Sadly our little “Peppercorn” didn’t make it past the eighth week in the womb.  So after a few more months, we decided to start fertility treatments.  A year’s worth of IUIs were unsuccessful, so at the beginning of the summer we started IVF – In-Vitro Fertilization – and the real fun began.

Six years ago I was needle-phobic like you wouldn’t believe.  I had often thought to myself that given the choice between dying from cancer and going through chemotherapy, I would pick the former option.  Little did I know that would be stuck dozens of times myself, and that I would actually end up giving shots to my wife.  But here we are, some 40+ injections later.  At the beginning of July Emily started on Lupron (which halts the ovulation process), and a week later Follistim (which hyper-stimulates the ovaries),  all in an attempt to create as many eggs as possible for fertilization. With regular blood tests, she was getting stuck 3 and 4 times a day.  Even with my newly-developed tolerance of needles, if the roles were reversed, we would be adopting 🙂  She’s a stud.

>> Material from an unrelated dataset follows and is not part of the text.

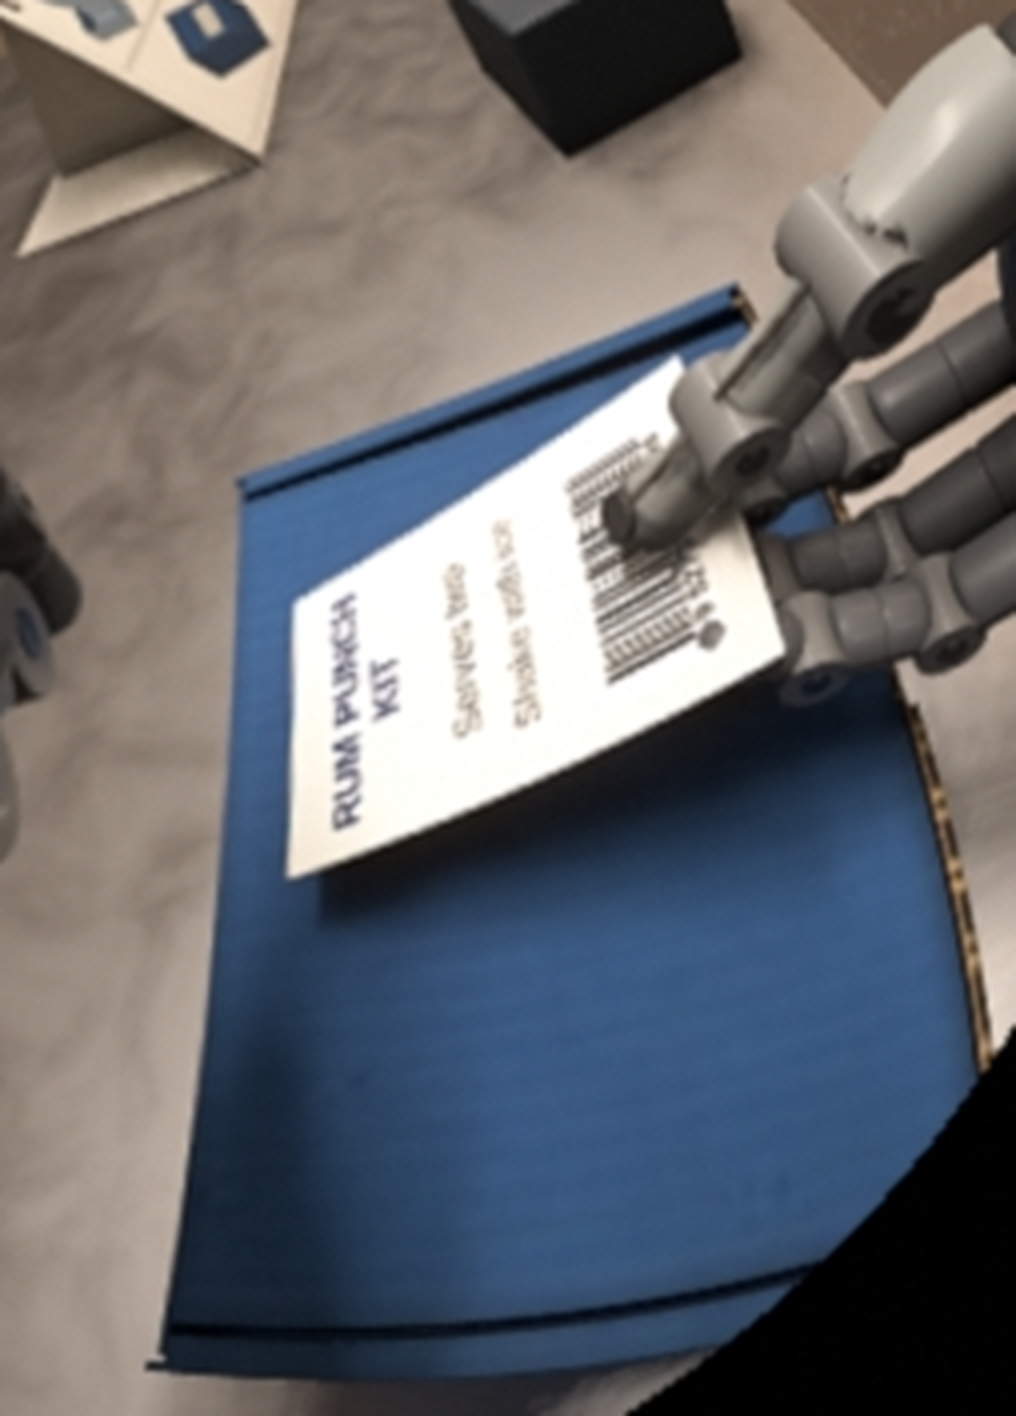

Anyway, yesterday was retrieval day – we went to the fertility center and they removed all the developing eggs – all 21 of them!  The average number is between 12 and 15, so to have that many was a big relief.  A call this morning revealed that 19 eggs matured, and of those, 13 were successfully fertilized.  Now, that doesn’t mean we’ll have 13 embryos to transplant, as some will not survive.  But on Tuesday we will implant two or three strong ones and hopefully there will be a few more that we can put in cryo-storage for implantation at a later date.

At which point will begin the longest two weeks of our lives as we wait to see if Emily is pregnant again…

My Cancer…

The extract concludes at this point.